(一).
this poem has a beginning as you’d expect it:
by the dinner table eating, pa wearing
his sweatshirt and ma slinging her golden purse; the funny thing’s i never
used to call them “pa,” “ma” always found them too cowboy-ish,
un-me the whole grand shebang we who sit
(二).
and listen to our chopsticks bridge now and cross
and let them ring
against our porcelain empty on both sides but for the grains of rice filling the gaps between us
and the wood, slight, frantically crossing
grandmother now who comes over from china crossing too now settling her home now
clanging pots and bowls though she for books
my grandmother a poet only their books burned
down back in ’45 when mao
stormed into fujian. but arguably even further: in ’35
at the Luding bridge two men crossed
the mountain braving mortar and smoke like
the city rubble mound where all her smoking scholarly uncles then with their lungs sang out
and leapt and ran echoing “the communists
are coming!” “the communists are
(三).
coming!” and then
instead of their poems took with them their children — instead
of the poems sold off the poems instead of the voices ringing instead silently ran
ran their shoes off, instead
the poems running all the way here instead of on their ships, panting, dragging, crossing the seas
behind their yellow gold and the japanese now,
with their dragging planes and tanks and their grass they came marching into the shop where flat
like a wooden door perched by a bridge too upon a river opens here now grandfather: to the japanese
slouched over, hunched unlike grandmother
(四).
open palming willingly the khaki green cap with a fee instead of their poems.
(un-ringing their voices, he now quietly shuts the gates behind them.)

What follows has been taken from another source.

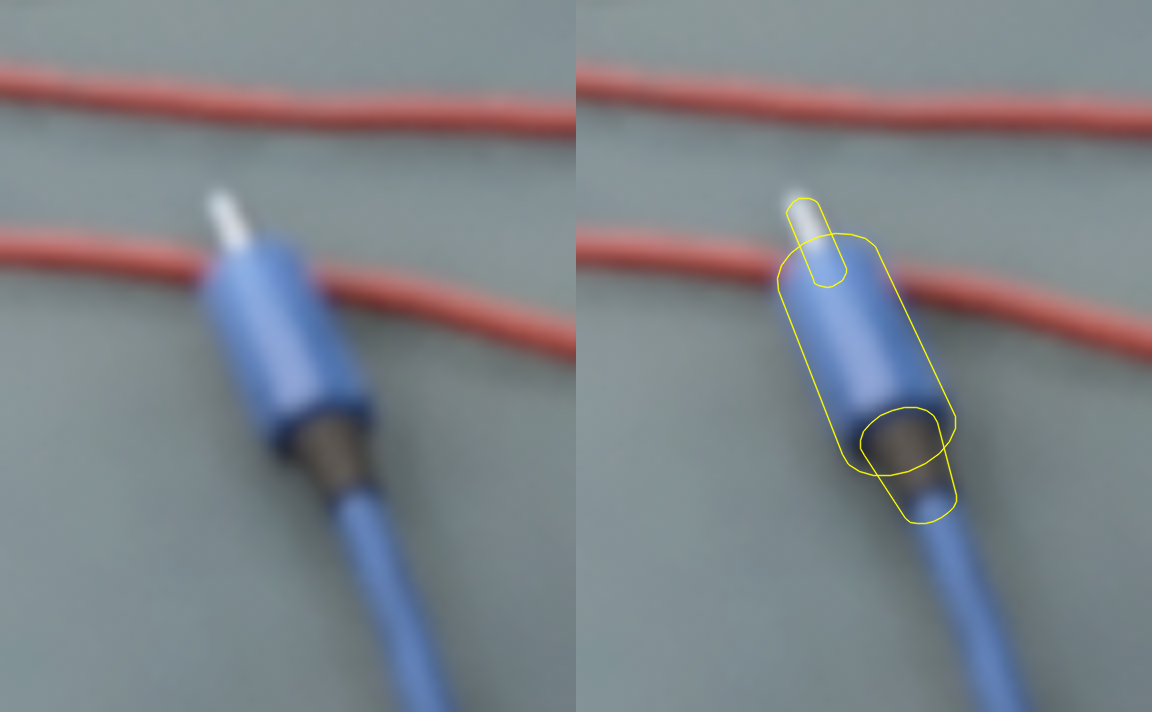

(un-knotting their brows, she now scrubs her pans beneath handing over her wad of paper.)
behind them both two chopsticks slant within bowls like collapsing bridges.
(五).
both my grandfathers never marched, never fought, never spake never
seemed to wait nor care nor come around to. i suppose. our inherited cancer —
within our family a history of two:
pancreatic for my grandmother’s husband, he with dextrose in his stomach.
(both a distaste for the battlefield, the book)

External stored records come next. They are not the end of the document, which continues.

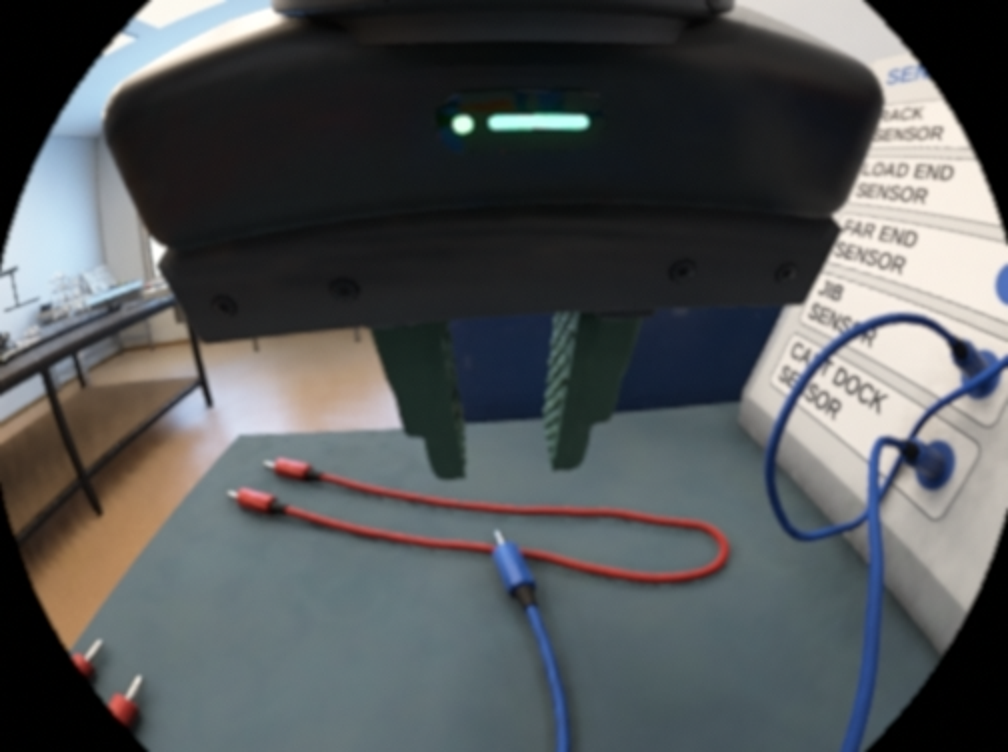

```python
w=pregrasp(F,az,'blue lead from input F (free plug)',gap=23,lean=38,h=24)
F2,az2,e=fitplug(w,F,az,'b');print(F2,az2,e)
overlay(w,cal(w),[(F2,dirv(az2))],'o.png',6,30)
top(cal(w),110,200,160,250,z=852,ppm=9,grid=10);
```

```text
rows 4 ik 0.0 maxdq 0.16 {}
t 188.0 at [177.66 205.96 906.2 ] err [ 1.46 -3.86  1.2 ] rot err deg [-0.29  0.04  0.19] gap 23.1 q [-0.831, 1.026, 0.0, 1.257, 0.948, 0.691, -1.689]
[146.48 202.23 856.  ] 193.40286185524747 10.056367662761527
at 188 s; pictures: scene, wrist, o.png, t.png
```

colon for my slouched over grandfather,
he who refused to operate no more.
(instead of the poems no bayonets)
never ran never stood never fought no more but for the doors planking open
the gaps to his shop which he stood to and sat in and sold
made a living room lasted him when since
(instead of the coin the sons two measly chopsticks)
(vi.)
in hongkong in the late 30s, before the exchange rate, and garcia’s “filipino first policy”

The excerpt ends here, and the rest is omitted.